Rav Avigdor Miller on Kosher Meat and Apikorsis
Rav Avigdor Miller on Kosher Meat and Apikorsis
Q:
Is a menahel of a mesivta obligated to exercise censorship over his English teachers?
A:
Is a menahel of a yeshiva obligated to exercise jurisdiction and censorship over the English teachers? There’s no question that he is! It’s like saying, is the menahel of a yeshiva obligated to see that the yeshiva dining room is kosher? Would that be a question?
Now, the dining room is less important than the English department because the tarfus, the treifus that can be served by teachers in the secular department can be much worse than treifus served in the dining room.
And let’s say somebody will come and say, “I know that the cook didn’t salt the meat, she served unsalted meat,” so can the rosh yeshiva say, “Look, it’s not my department. I don’t deal with the kitchen”?!
So you say to him, “Don’t you say shiurim on Mesichta Chullin?” Some places they do; or at least they should. So if you say shiurim on Chullin and hilchos melicha, so what about practicing it? Do you practice what you preach?

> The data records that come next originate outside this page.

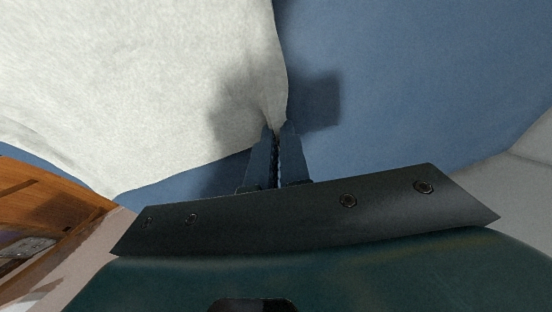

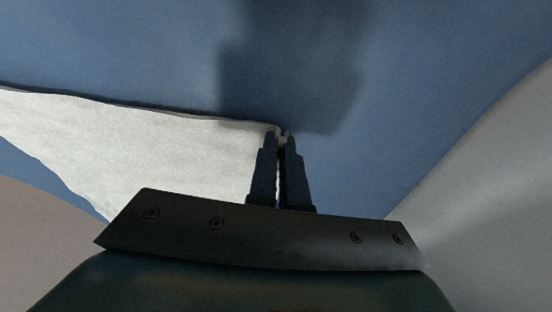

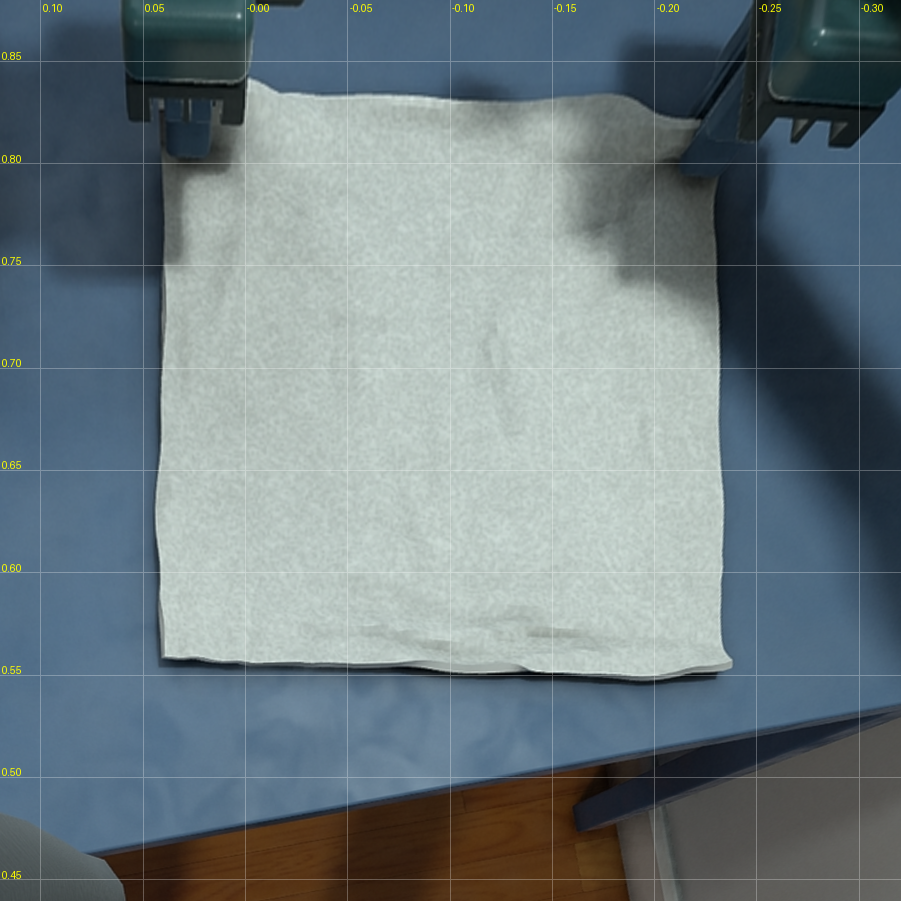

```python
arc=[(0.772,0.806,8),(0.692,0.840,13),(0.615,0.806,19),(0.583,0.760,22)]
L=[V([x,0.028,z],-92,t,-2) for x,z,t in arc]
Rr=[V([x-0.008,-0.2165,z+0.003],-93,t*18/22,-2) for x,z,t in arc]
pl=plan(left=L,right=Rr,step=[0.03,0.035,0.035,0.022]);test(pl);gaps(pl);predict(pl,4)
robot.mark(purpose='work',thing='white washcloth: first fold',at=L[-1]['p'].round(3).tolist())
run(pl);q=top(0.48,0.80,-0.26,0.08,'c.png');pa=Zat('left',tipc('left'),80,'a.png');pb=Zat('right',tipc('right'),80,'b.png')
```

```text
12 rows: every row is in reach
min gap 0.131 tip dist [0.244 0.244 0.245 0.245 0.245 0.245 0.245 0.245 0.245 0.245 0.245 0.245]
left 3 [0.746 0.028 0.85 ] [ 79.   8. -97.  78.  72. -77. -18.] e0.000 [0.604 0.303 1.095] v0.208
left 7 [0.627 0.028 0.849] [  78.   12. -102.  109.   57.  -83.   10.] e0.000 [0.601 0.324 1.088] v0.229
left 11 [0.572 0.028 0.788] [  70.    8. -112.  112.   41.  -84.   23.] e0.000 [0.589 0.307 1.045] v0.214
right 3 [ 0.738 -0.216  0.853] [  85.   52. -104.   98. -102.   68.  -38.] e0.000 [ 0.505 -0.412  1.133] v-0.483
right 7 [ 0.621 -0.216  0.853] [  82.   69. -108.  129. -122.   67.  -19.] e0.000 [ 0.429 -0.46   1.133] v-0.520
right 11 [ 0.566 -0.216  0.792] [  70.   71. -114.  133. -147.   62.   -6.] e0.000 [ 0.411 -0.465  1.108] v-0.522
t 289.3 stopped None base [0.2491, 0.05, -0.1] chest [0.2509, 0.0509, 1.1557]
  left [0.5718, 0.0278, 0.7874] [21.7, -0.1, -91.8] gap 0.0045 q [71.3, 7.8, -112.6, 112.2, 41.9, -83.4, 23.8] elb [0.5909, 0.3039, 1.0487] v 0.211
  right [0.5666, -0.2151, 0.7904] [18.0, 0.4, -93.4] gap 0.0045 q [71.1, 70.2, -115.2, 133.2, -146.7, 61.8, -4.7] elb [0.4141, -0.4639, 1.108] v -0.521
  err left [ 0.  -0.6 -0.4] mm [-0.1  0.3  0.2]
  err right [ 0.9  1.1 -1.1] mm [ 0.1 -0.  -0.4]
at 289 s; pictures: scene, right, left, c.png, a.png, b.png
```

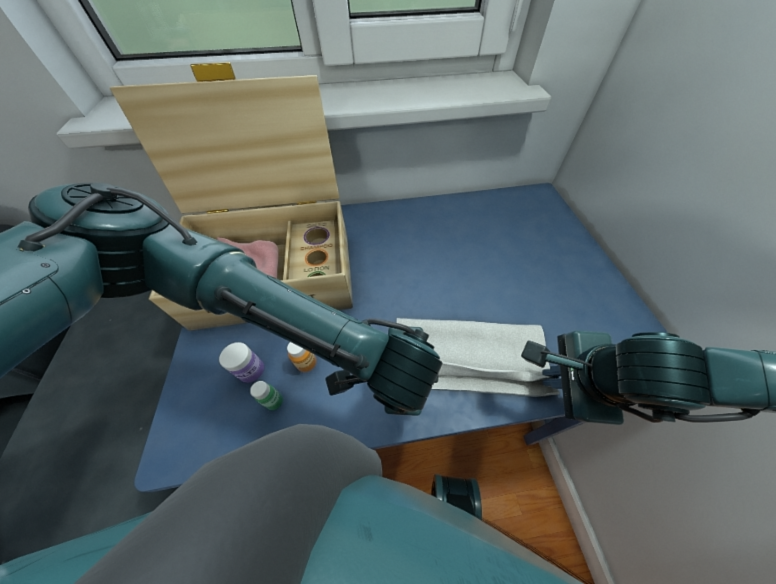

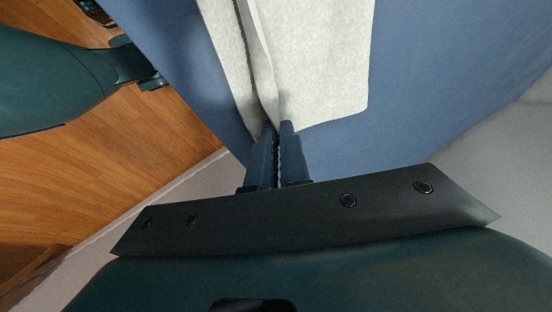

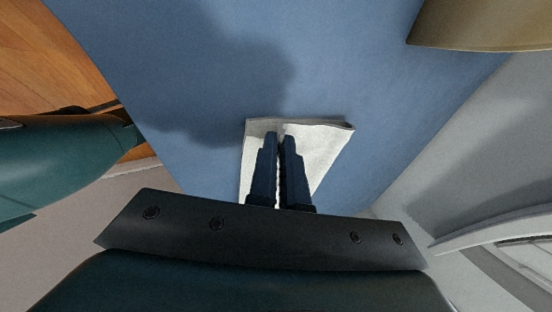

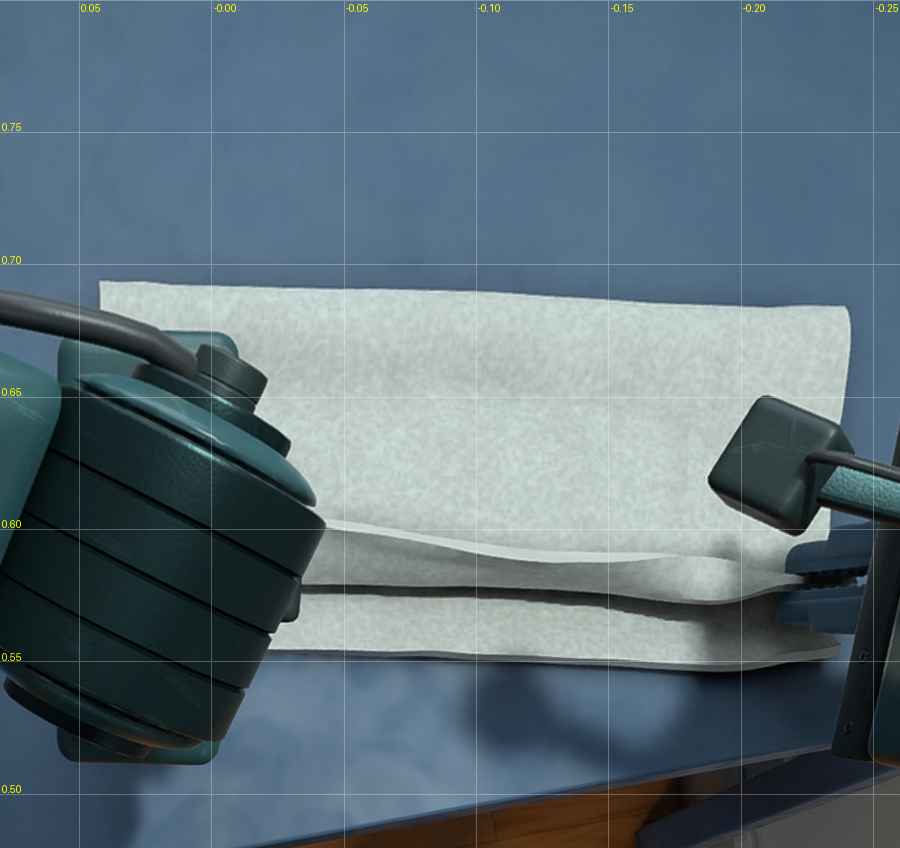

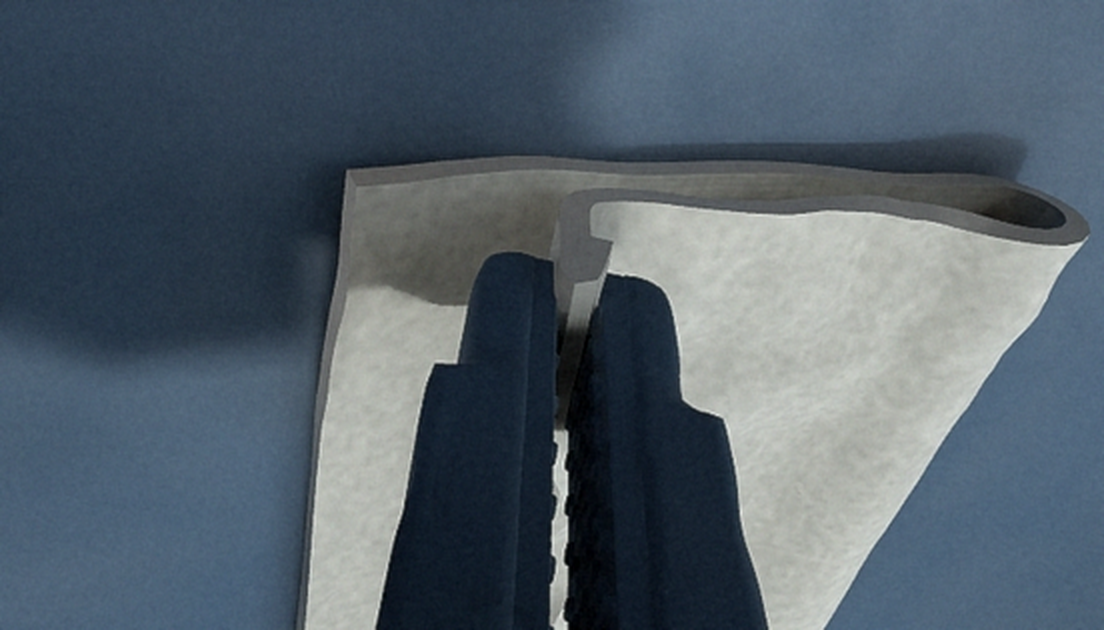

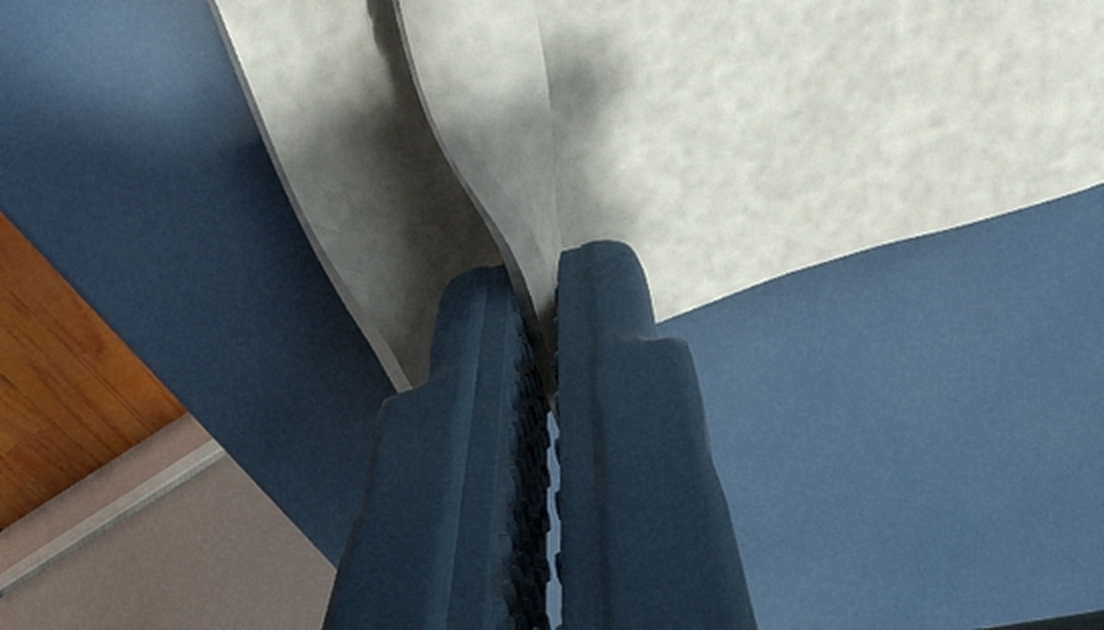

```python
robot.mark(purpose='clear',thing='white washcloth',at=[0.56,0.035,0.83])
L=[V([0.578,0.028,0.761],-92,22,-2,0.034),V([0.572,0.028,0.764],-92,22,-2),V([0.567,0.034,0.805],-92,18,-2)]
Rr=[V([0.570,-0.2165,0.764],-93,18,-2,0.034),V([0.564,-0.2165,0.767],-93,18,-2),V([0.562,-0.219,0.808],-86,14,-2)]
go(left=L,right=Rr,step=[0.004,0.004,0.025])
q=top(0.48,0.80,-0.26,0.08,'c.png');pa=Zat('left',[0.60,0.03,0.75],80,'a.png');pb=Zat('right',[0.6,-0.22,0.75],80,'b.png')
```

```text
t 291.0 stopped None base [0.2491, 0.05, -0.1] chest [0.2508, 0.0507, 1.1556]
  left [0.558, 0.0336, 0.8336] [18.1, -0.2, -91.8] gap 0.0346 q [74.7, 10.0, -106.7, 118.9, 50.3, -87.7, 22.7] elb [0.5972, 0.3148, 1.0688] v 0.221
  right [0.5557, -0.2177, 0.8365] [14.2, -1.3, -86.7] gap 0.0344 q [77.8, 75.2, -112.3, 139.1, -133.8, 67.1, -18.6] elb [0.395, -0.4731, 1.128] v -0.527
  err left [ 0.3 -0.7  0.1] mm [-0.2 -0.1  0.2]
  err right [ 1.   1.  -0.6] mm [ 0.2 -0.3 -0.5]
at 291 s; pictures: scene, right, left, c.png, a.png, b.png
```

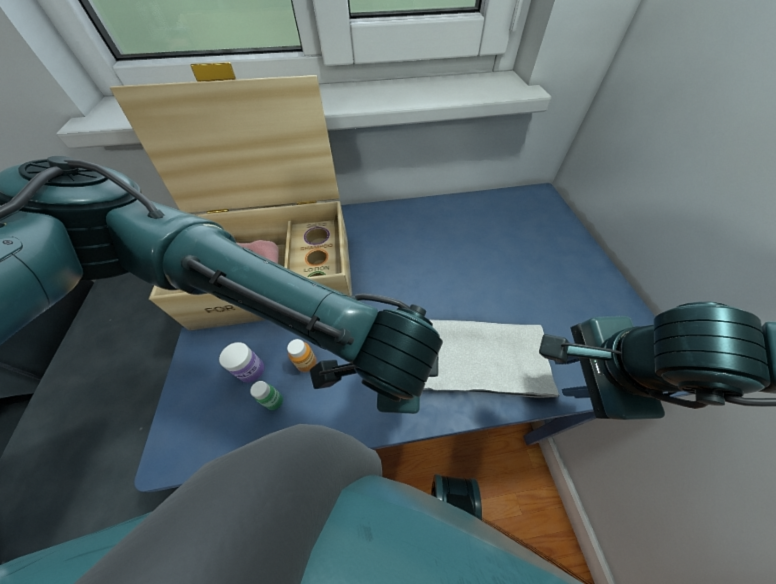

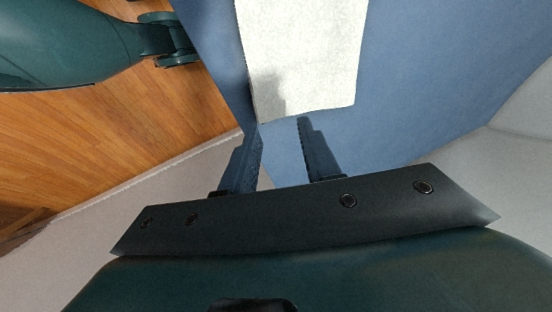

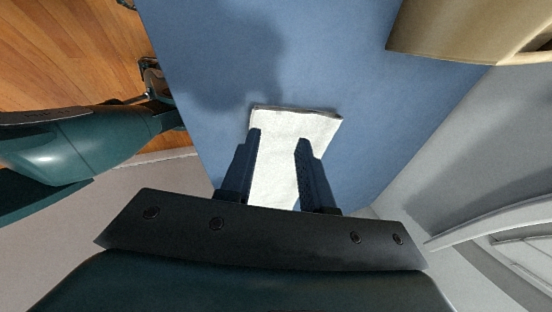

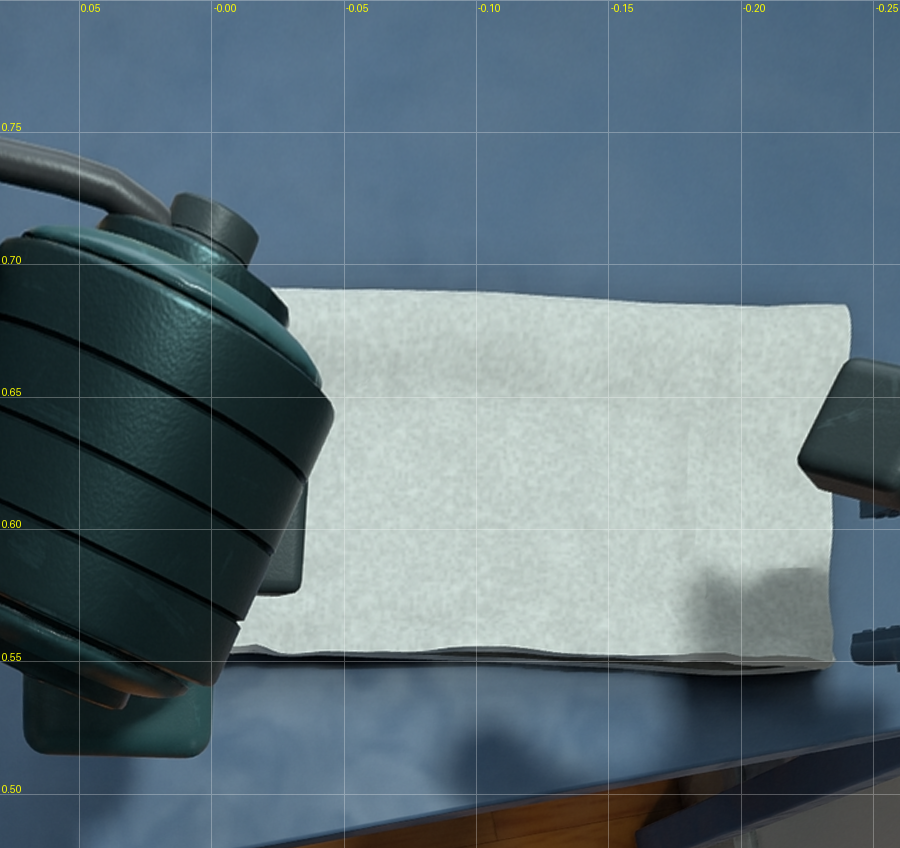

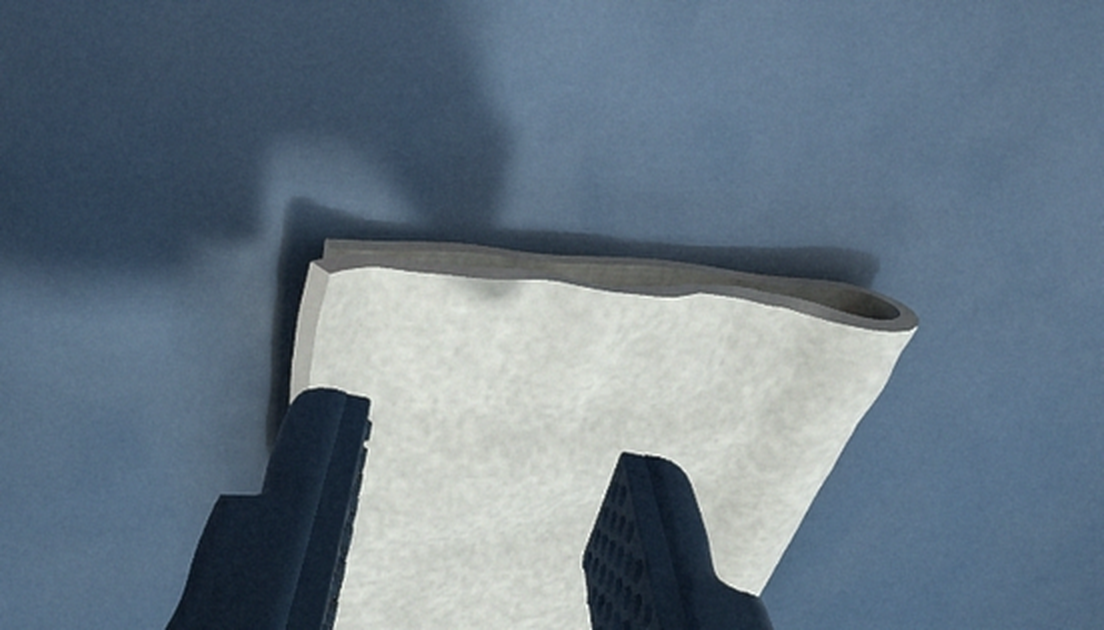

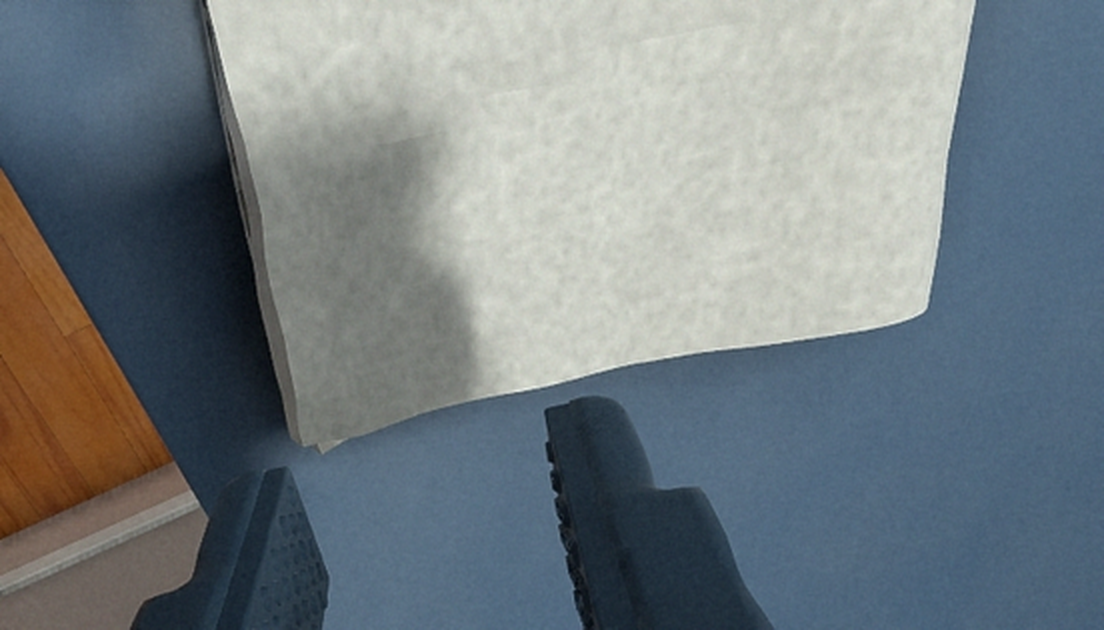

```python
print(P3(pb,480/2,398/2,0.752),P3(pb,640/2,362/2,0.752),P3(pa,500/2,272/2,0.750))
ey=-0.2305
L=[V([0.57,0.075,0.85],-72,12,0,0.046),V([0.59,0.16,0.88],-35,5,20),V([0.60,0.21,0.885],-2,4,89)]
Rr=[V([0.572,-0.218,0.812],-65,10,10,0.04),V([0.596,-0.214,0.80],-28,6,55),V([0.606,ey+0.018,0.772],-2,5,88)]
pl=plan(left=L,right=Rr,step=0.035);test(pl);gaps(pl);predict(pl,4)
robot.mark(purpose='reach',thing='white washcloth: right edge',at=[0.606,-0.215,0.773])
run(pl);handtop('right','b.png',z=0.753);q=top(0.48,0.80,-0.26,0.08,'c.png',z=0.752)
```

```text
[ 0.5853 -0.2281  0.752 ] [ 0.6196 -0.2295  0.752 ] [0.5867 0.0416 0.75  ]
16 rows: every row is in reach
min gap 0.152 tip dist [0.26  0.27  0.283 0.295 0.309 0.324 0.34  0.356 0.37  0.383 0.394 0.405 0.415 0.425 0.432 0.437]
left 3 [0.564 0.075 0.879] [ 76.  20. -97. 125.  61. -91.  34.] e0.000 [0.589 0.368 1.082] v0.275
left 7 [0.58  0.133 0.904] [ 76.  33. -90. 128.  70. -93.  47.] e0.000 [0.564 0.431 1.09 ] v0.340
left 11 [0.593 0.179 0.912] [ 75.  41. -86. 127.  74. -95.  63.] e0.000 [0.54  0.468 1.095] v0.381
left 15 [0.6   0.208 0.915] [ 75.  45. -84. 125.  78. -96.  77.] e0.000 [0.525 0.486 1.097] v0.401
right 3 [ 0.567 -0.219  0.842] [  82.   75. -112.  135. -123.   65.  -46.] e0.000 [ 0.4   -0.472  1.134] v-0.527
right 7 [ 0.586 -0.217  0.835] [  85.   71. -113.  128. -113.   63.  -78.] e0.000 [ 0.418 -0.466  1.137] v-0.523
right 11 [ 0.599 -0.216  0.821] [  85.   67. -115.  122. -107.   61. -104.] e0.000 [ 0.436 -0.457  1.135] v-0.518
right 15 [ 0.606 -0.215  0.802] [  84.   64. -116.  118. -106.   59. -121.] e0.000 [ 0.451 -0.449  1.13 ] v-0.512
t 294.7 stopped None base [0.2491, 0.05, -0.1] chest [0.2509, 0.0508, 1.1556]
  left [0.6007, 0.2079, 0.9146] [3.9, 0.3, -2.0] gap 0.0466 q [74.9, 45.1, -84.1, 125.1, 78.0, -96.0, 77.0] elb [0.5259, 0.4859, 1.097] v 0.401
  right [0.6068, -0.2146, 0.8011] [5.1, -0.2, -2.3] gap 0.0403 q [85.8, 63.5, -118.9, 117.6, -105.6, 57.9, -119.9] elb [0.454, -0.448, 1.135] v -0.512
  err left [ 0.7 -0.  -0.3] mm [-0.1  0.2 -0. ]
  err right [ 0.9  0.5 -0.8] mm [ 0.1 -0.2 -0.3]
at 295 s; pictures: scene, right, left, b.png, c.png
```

And since salting meat is certainly less important than teaching evolution – salt in the meat is only a d’rabanan. Dam sh’bishlo is only a d’rabanan. And still, people understand if they cook meat in the yeshiva kitchen without salting, there’ll be a scandal. There’ll be an explosion. The rosh yeshiva should run into the dining room with a broom and start giving it to the cook and drive her out – hit her over the head and drive her out.
So he should do the same thing to the English teachers who teach evolution or say other things of apikorsus. He should rush into the high school department with a broom and start banging them over the head and throwing them out. Certainly it’s his responsibility.